According to the IMF, digital transactions such as mobile money and internet banking have increased significantly in emerging and developing economies. The number of digital transactions per adult rose from 55 in 2017 to 251 by 2024. Sub-Saharan Africa has seen especially rapid adoption of mobile money, which now outpaces traditional deposit accounts in several countries. These digital services allow rural populations to save, transfer funds, and pay bills more securely. Digital payments have also changed the way remittances are sent, with the share of remittances conducted digitally increasing from 13% in 2019 to 46% by 2024.

The report also examines fintech lending’s impact on credit access for underserved groups. It states that Buy Now Pay Later (BNPL) services reached $350 billion in transaction value in 2024 globally, while peer-to-peer and marketplace lending accounted for $62 billion. In Sub-Saharan Africa, fintech lending aimed at micro and small enterprises grew from representing 13% to 88% of all fintech funding between 2020 and 2023. In many emerging markets, fintech lenders are serving young people and rural borrowers who were previously excluded from formal finance systems. In some advanced economies, fintech firms have surpassed traditional banks in issuing unsecured personal loans.

However, challenges persist. The IMF notes a strong link between literacy levels and successful use of digital financial services. Countries with higher financial and digital skills tend to see greater adoption rates; meanwhile, gaps in knowledge can hinder safe usage elsewhere. Other obstacles include poor infrastructure, high costs, complex regulations, risks of over-indebtedness or fraud, identity theft, and persistent gender disparities—women hold only about two-thirds as much in deposits as men globally and less than half as much in loan balances.

Products like BNPL may make it difficult for consumers to understand borrowing costs because they are unsecured loans often not recorded by credit registries. The IMF cautions that without improvements in financial education, regulatory clarity, and cybersecurity protections these risks could undermine the benefits brought by fintech innovations.

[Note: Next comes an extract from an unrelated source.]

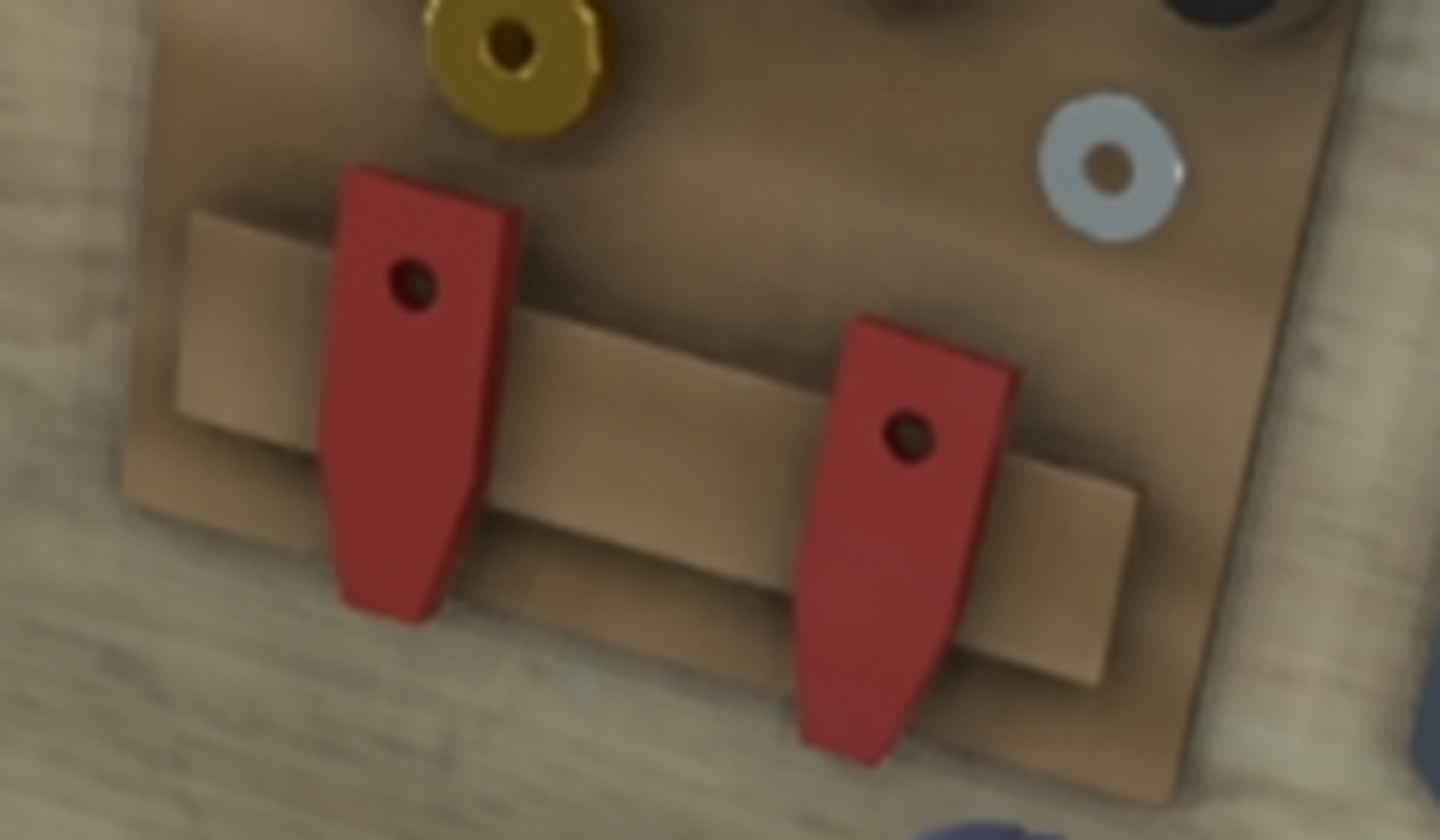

To address data gaps related to fintech growth, the FAS team conducted pilot studies during 2024-2025 that tested over one hundred new indicators across various areas such as e-money products, peer-to-peer lending platforms, equity crowdfunding initiatives, neobanks, and others. Brazil, Colombia, Honduras, Kosovo, and Saudi Arabia contributed notably to these pilots by helping set new standards for collecting fintech-related data. Some indicators from these pilots will be added into future FAS reports so policymakers can better track trends related to financial inclusion driven by technology advancements.

These initiatives align with international recommendations like the G20 Data Gaps Initiative-3 Recommendation 12 on improving data around fintech-enabled financial inclusion.